Despite its strengths, this research has limitations as well. The identified body of evidence is sparse, especially regarding cost effectiveness of iron therapy, where only one paper on IV therapy was identified. Therefore, any conclusion on cost effectiveness of oral or IV iron therapy remains speculative. Cost effectiveness of EPO together with oral iron therapy was investigated by four studies, which were, however, mostly outdated. Despite the additional sensitivity analyses we conducted, this remains a source of uncertainty. Furthermore, these studies focussed only on orthopaedic or cardiac surgery. The cost effectiveness of EPO in other high-risk surgical procedures (e.g. abdominal surgery) remains unproven [39]. In addition, the evaluations were limited to transfusion avoidance, and adverse events associated with this. Including other clinically important outcomes with a large impact on cost (e.g. return to operating theatre due to bleeding) would have added value. A full health technology assessment with a long-term time horizon on cost effectiveness of pre-operative EPO and/or iron therapy in anaemic elective surgery patients, addressing the current clinical and economical context, is warranted for a more precise ICER estimate.

Conclusions

Cost-effectiveness of iron monotherapy, whether oral or IV, for anaemia correction in elective surgery patients remains unclear due to lack of data, whereas EPO and oral iron is not found to be cost effective, based on the currently available data originating from only four studies in orthopaedic and cardiac surgery. Future guideline projects should consider these cost-effectiveness data when formulating recommendations on the use of iron and/or ESA therapy to treat patients with preoperative anaemia scheduled for elective surgery.

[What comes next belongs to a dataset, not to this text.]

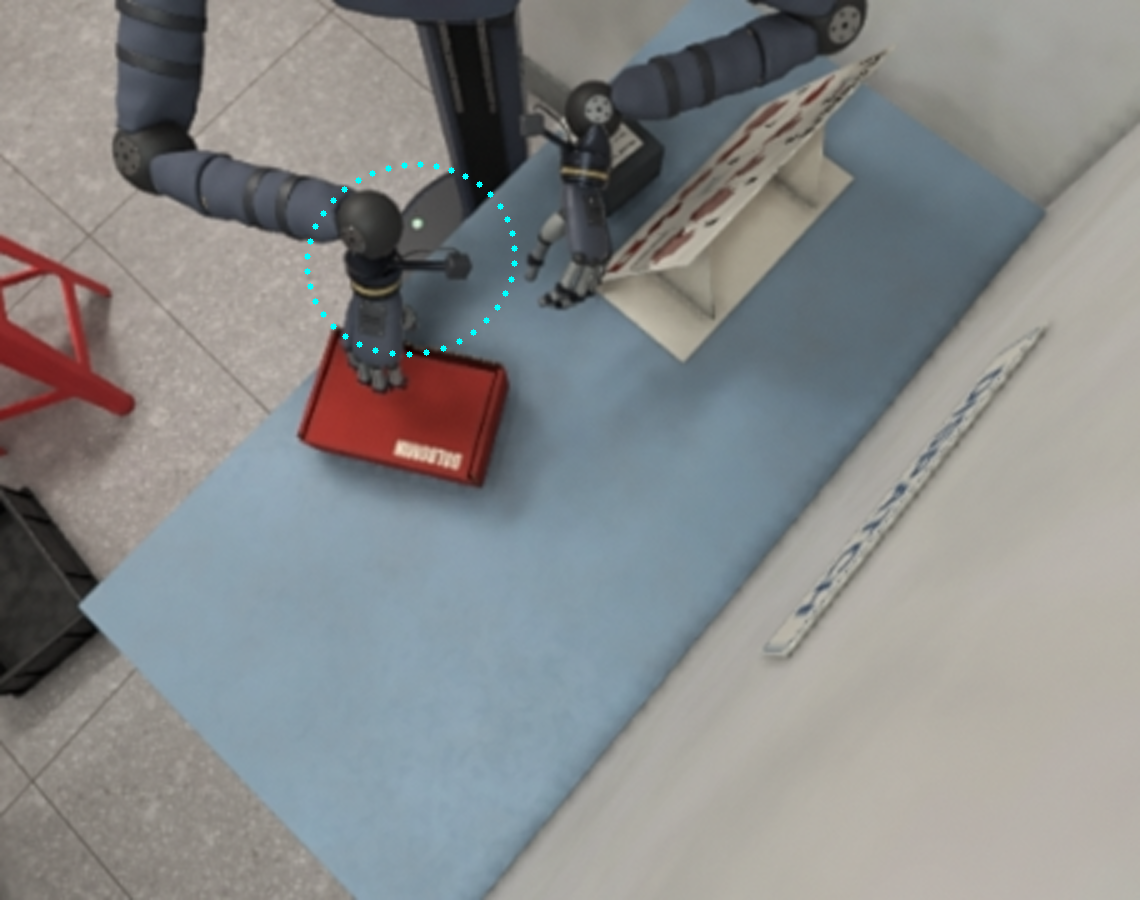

Below is the link to the electronic supplementary material.

Supplementary file1 (DOCX 28 kb) Online Resource 1: PRISMA checklist

Supplementary file2 (DOCX 50 kb) Online Resource 2: Extended methods section

Supplementary file3 (DOCX 624 kb) Online Resource 3: Search strings

Supplementary file4 (DOCX 33 kb) Online Resource 4: Updated cost-effectiveness data used in sensitivity analyses

Supplementary file5 (DOCX 158 kb) Online Resource 5: List of excluded studies with reasons and studies awaiting classification

Supplementary file6 (DOCX 69 kb) Online Resource 6: Philips checklist for assessment of the reporting quality of the included economic analyses

Supplementary file7 (XLSX 40 kb) Online Resource 7: Sensitivity analyses with updated cost-effectiveness data

Routine preoperative erythrocyte-stimulating agents and oral iron treatment for anaemia correction in elective surgery is likely not a cost-effective procedure, with incremental cost-effectiveness ratios of 20–65 million per (quality-adjusted) life-year gained (GBP or CAD), while the evidence on intravenous or oral iron monotherapy is too scarce to make strong conclusions.

Based on the limited data available, erythrocyte-stimulating agents combined with iron are likely not an affordable alternative to blood transfusions in anaemic elective surgery patients. The evidence on cost effectiveness of iron monotherapy, whether intravenous or oral, in these patients is scarce, and given the lack of demonstrated effectiveness, routine use may not be warranted until further evidence on effectiveness emerges.